Buğra Erol’un ”1 2 3 4 5 6 7 8” adlı sergisi için küratör Begüm Güney şu satırları kaleme alıyor:
“(…)Üretimine dair söyleyebileceğim en büyük cümlenin yapımdaki cesaretini yıkımda da taşıdığındır. Bireysellikte en geniş özgürlük tanımı da budur. Fakat daha önceki sergilerinden birine bile tanıklık etmiş bir izleyici içerik olarak/üretiminin konusunun ‘özgürlük’ ile ilgilenmediğini bilir. İncelikli bir meydan okuyan olarak senin her şeyi alaşağı etmekle ilgilenmediğini de ben söyleyebilirim. Doğanın insan tarafından kontrol altına alınma mitiyle başlayan ‘Bol Şans’tan sonra oralarda bir yerlerde evini, güveni, zamanı ve hayatı arayan— kaç ülkede seninle gezdiğini bildiğim o eski teknolojinin kalıntıları Greenpeace Londra ofisinin arşiv dialarını dia-kolajlarına dönüştürdüğün zamanları hatırlıyorum. Bu ‘yeni dilini’ ve ‘daha iyiye’ evrilişiyle temsil ettiği her şeyi- sürdürülebilirliğin popülaritesinin başladığı yıllardan çok önce ve ileri dönüşüm tekniğiyle üretilmiş bir yapıtın ötesinde ‘Eski Güneşli Günleri – Good old Sunny days’ anlattın.

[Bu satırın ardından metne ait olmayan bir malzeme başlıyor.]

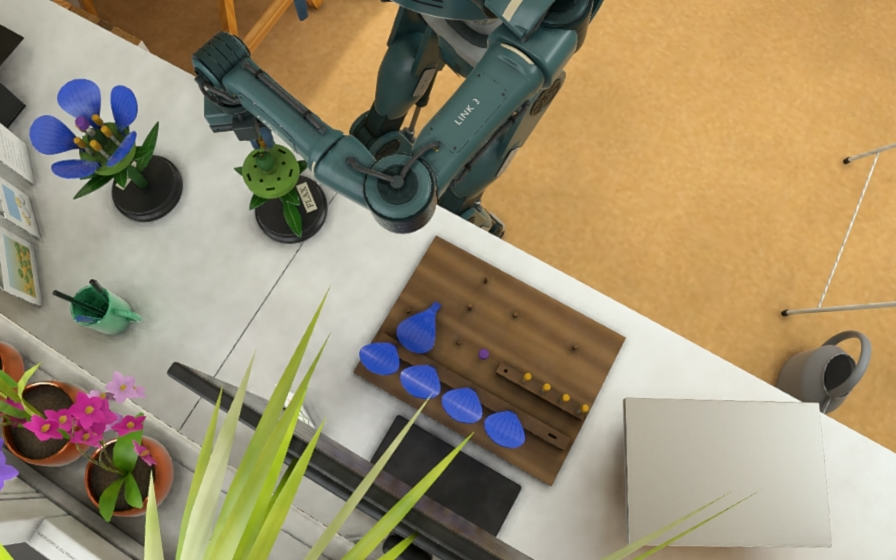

“Yaşanılanın, yaşanması gereken, istenenin, istenmesi gereken olmadığını hatırlattığın ‘Mind Your Wishes’ sergisinden beri çelişki ve çatışmanın duygu yükünü omuzlarımıza yüklediğin tuvallerini gösterdin. Sence artık inkarı bir kenara bıraktığımız yaşlara mı geliyoruz? Kabul ediyorum. Büyümeyi yeniden tanımlamaya, büyüyen seni yeniden tanımaya dair hevesim de büyüyor.”
“Orda Olmak İsterim Ama Olamam”
Sanatçı Ecemnaz Dalmaz, tekrar eden yeni yaratım anlayışında gerçekleştirdiği ikinci kişisel sergisi “Orda Olmak İsterim Ama Olamam” da kendi geçmişinden kalan görgü tanıklığıyla izleyici karşısına çıkıyor. Sanatçının ilk sergisinde olasılıkların bilinmezliğinin soyut dünyasında, tüm oyuna yön veren ilk hamlenin başkahramanı izleyiciydi. Yeni sergisinde ise sanatçı kendi dönüşümündeki geçişlerin katkısıyla iki serginin birbirine bağlı görülmez zincirini, doğaçlama dokunuşlarında somut bir hal alıyor.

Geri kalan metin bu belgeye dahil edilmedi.